Um segundo dilema enfrentado por ele diz respeito à coerência entre aquilo que ele prega e aquilo que ele efetivamente faz. Ele não é um hipócrita, longe disso. As dúvidas substanciais que ele enfrenta são plausíveis, são, por extensão, as dúvidas que a própria Igreja, como instituição, parece condenada a enfrentar. E há aqui um embate entre duas concepções éticas: a ética dos valores, que pressupõe a existência de vetores axiológicos universais, e uma ética consequencialista.
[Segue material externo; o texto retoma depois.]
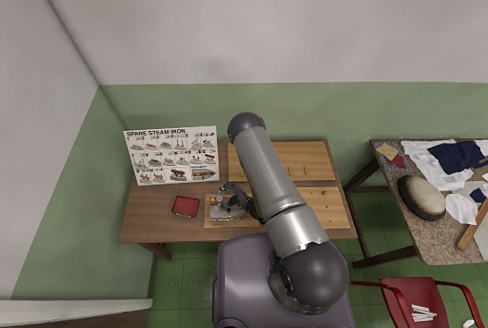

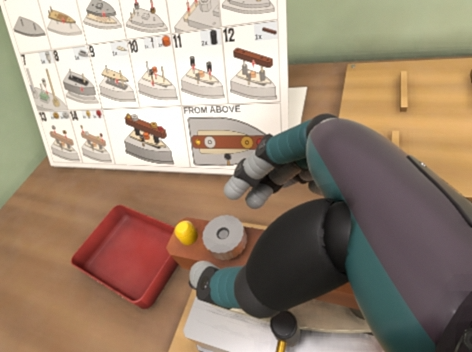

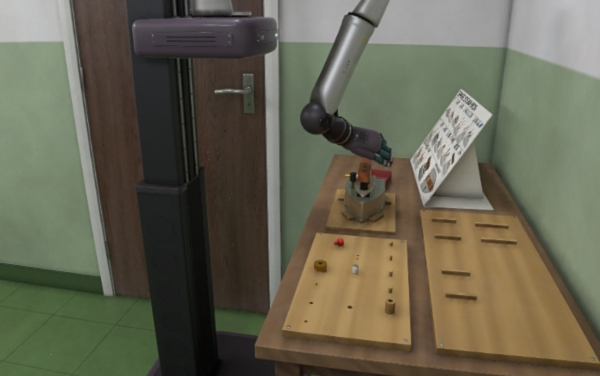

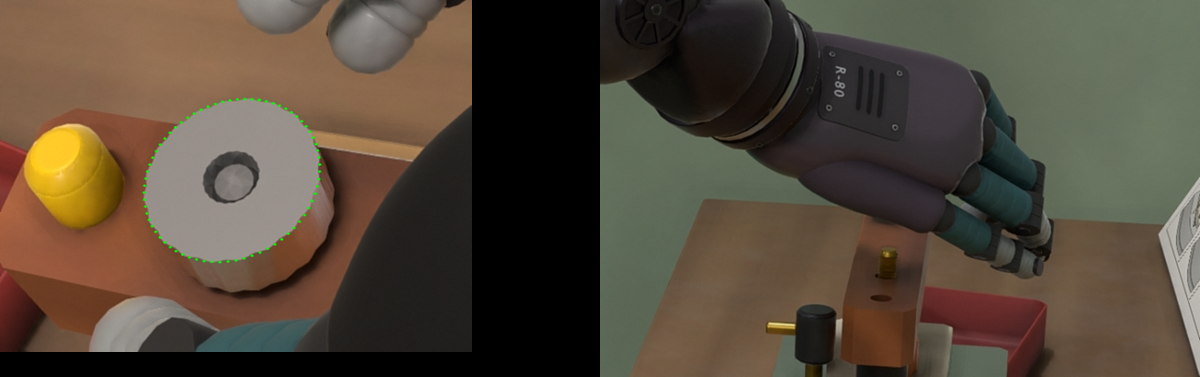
Lawrence parece estar perdido entre essas duas concepções. A crença que ainda lhe resta e suas concepções fortes do que é certo parecem indicar um caminho, mas sua visão pragmática, no entanto, parece indicar outro. A importância dessa dúvida se sobressai em pelo menos três momentos: na homilia que ele faz na abertura do conclave (uma das cenas mais belas do filme), em um diálogo com outro cardial sobre motivações para o voto (outra sequência magistral) e na passagem em que algo inesperado acontece (seria a intervenção divina) e muda os rumos de tudo.
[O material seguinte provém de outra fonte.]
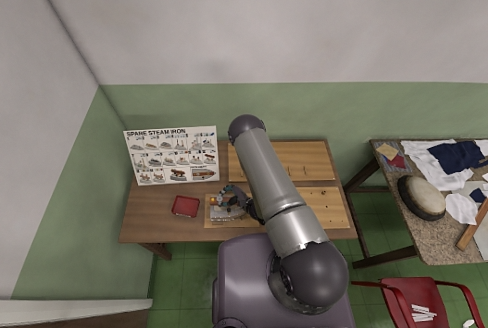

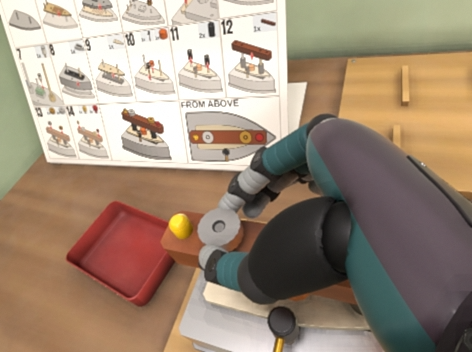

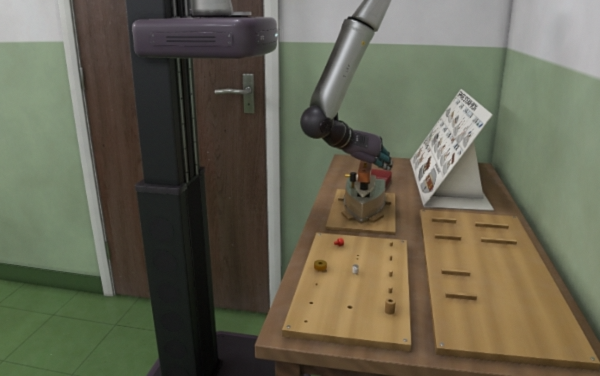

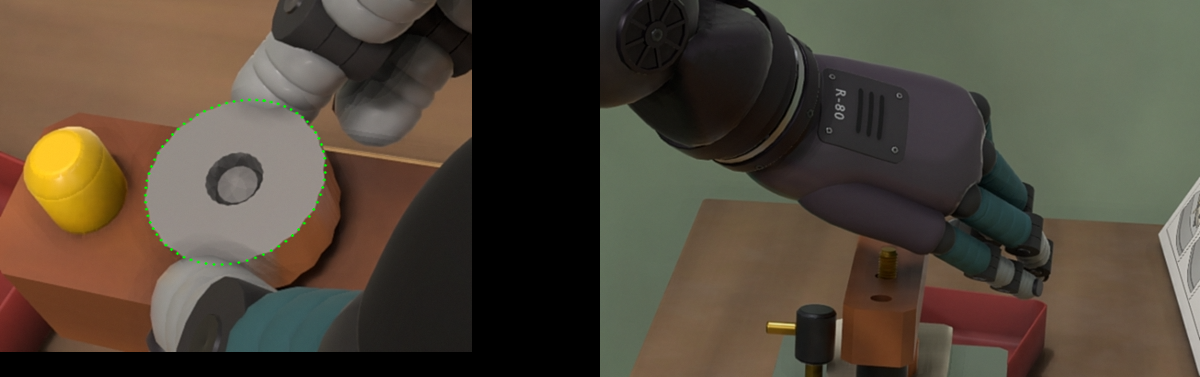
O terceiro dilema enfrentado por ele é aquele entre seguir de forma acrítica uma tradição ou permanecer aberto à insurgência do novo. E é aqui que parece estar a fonte da crise de fé que Lawrence experimenta. E essa crise que o leva à dúvida essencial: se ele deve seguir aquilo que acredita ser o certo ou se submeter, sem questionamento, aos mandamentos de caráter dogmático impostos pela tradição eclesiástica.


Este último dilema se conecta com os outros dois e, novamente, com o tema da homilia proferida pelo personagem. Há uma passagem bíblica que diz que "a fé é a firma certeza daquilo que se espera e a prova daquilo que não se pode ver" (Hebreus 11:1), e uma leitura descontextualizada dessa passagem pode levar a crer que a fé é uma certeza cega, absoluta. Mas, não é disso que se trata. Na teologia cristã, há duas certezas postas como condição da própria fé: a de que Deus (aquilo que não se pode ver) existe e que a salvação (aquilo que se espera) vem por um ato de graça. É a isso que a carta aos Hebreus faz referência, não a todo e qualquer aspecto da crença, e definitivamente não ao como se deve agir em razão desta mesma fé.



A fé não implica em certezas sobre a questão ética/moral mais fundamental: como devo agir. A tradição eclesiástica apresenta respostas prontas, o que pode ser notado na adoção de procedimentos e esquemas práticos predefinidos (o que o filme ressalta ao demonstrar o extremo cuidado com os ritos). Mas, a conduta ética não tem relação com respostas prontas. Não há ética onde há certezas absolutas; a ética pressupõe a existência da dúvida.


E aqui se revela a contraposição central da trama: de um lado, o pensamento religioso dogmático; do outro, o pensamento ético. Os dois não se misturam, e enquanto o primeiro pode ser usado para justificar atrocidades, é apenas na experimentação do outro que se pode caminhar para uma experiência substancial de justiça e de consideração da dignidade do outro. "Conclave" é sobre tudo isso, ele ele nos diz muito sobre o nosso próprio tempo e talvez seja, dada a sua complexidade e consistência, um dos filmes da temporada que melhor resistirão ao passar dos anos.